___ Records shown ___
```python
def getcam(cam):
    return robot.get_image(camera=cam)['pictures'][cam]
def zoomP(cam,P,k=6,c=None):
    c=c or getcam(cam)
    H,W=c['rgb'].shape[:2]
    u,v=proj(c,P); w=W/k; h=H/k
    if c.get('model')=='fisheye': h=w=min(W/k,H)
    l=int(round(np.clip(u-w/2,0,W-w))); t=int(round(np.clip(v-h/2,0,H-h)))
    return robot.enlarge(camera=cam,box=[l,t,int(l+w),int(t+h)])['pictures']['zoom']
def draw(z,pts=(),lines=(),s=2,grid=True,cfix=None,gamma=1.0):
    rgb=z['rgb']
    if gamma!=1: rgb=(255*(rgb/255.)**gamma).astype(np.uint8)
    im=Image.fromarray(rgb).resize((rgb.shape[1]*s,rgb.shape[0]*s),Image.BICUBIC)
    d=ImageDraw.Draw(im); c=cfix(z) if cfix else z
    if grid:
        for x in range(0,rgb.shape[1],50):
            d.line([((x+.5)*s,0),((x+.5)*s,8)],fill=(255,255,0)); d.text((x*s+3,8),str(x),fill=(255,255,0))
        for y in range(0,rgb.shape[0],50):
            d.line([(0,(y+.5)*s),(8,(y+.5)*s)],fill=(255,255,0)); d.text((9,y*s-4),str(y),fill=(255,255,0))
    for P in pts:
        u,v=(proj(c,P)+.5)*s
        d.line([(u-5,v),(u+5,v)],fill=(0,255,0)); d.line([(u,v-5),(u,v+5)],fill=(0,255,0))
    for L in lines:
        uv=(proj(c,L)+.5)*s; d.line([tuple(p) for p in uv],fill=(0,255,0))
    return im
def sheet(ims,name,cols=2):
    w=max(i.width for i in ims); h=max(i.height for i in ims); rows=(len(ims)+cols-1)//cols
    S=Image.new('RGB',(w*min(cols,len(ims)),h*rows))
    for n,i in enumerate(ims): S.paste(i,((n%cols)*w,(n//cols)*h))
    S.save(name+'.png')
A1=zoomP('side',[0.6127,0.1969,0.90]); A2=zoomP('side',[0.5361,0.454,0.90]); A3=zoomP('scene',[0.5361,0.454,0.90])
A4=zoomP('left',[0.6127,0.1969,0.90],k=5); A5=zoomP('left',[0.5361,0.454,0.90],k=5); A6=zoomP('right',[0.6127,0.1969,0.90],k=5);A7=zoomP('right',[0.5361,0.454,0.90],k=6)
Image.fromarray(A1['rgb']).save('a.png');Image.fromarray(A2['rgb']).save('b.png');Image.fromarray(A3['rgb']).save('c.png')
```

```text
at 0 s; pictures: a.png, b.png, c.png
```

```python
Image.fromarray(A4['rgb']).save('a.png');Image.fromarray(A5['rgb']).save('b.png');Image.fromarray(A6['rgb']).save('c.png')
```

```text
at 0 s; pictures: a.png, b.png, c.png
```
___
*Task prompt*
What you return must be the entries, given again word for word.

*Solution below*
```python
def getcam(cam):
    return robot.get_image(camera=cam)['pictures'][cam]
def zoomP(cam,P,k=6,c=None):
    c=c or getcam(cam)
    H,W=c['rgb'].shape[:2]
    u,v=proj(c,P); w=W/k; h=H/k
    if c.get('model')=='fisheye': h=w=min(W/k,H)
    l=int(round(np.clip(u-w/2,0,W-w))); t=int(round(np.clip(v-h/2,0,H-h)))
    return robot.enlarge(camera=cam,box=[l,t,int(l+w),int(t+h)])['pictures']['zoom']
def draw(z,pts=(),lines=(),s=2,grid=True,cfix=None,gamma=1.0):
    rgb=z['rgb']
    if gamma!=1: rgb=(255*(rgb/255.)**gamma).astype(np.uint8)
    im=Image.fromarray(rgb).resize((rgb.shape[1]*s,rgb.shape[0]*s),Image.BICUBIC)
    d=ImageDraw.Draw(im); c=cfix(z) if cfix else z
    if grid:
        for x in range(0,rgb.shape[1],50):
            d.line([((x+.5)*s,0),((x+.5)*s,8)],fill=(255,255,0)); d.text((x*s+3,8),str(x),fill=(255,255,0))
        for y in range(0,rgb.shape[0],50):
            d.line([(0,(y+.5)*s),(8,(y+.5)*s)],fill=(255,255,0)); d.text((9,y*s-4),str(y),fill=(255,255,0))
    for P in pts:
        u,v=(proj(c,P)+.5)*s
        d.line([(u-5,v),(u+5,v)],fill=(0,255,0)); d.line([(u,v-5),(u,v+5)],fill=(0,255,0))
    for L in lines:
        uv=(proj(c,L)+.5)*s; d.line([tuple(p) for p in uv],fill=(0,255,0))
    return im
def sheet(ims,name,cols=2):
    w=max(i.width for i in ims); h=max(i.height for i in ims); rows=(len(ims)+cols-1)//cols
    S=Image.new('RGB',(w*min(cols,len(ims)),h*rows))
    for n,i in enumerate(ims): S.paste(i,((n%cols)*w,(n//cols)*h))
    S.save(name+'.png')
A1=zoomP('side',[0.6127,0.1969,0.90]); A2=zoomP('side',[0.5361,0.454,0.90]); A3=zoomP('scene',[0.5361,0.454,0.90])
A4=zoomP('left',[0.6127,0.1969,0.90],k=5); A5=zoomP('left',[0.5361,0.454,0.90],k=5); A6=zoomP('right',[0.6127,0.1969,0.90],k=5);A7=zoomP('right',[0.5361,0.454,0.90],k=6)
Image.fromarray(A1['rgb']).save('a.png');Image.fromarray(A2['rgb']).save('b.png');Image.fromarray(A3['rgb']).save('c.png')
```

```text
at 0 s; pictures: a.png, b.png, c.png
```

```python
Image.fromarray(A4['rgb']).save('a.png');Image.fromarray(A5['rgb']).save('b.png');Image.fromarray(A6['rgb']).save('c.png')
```

```text
at 0 s; pictures: a.png, b.png, c.png
```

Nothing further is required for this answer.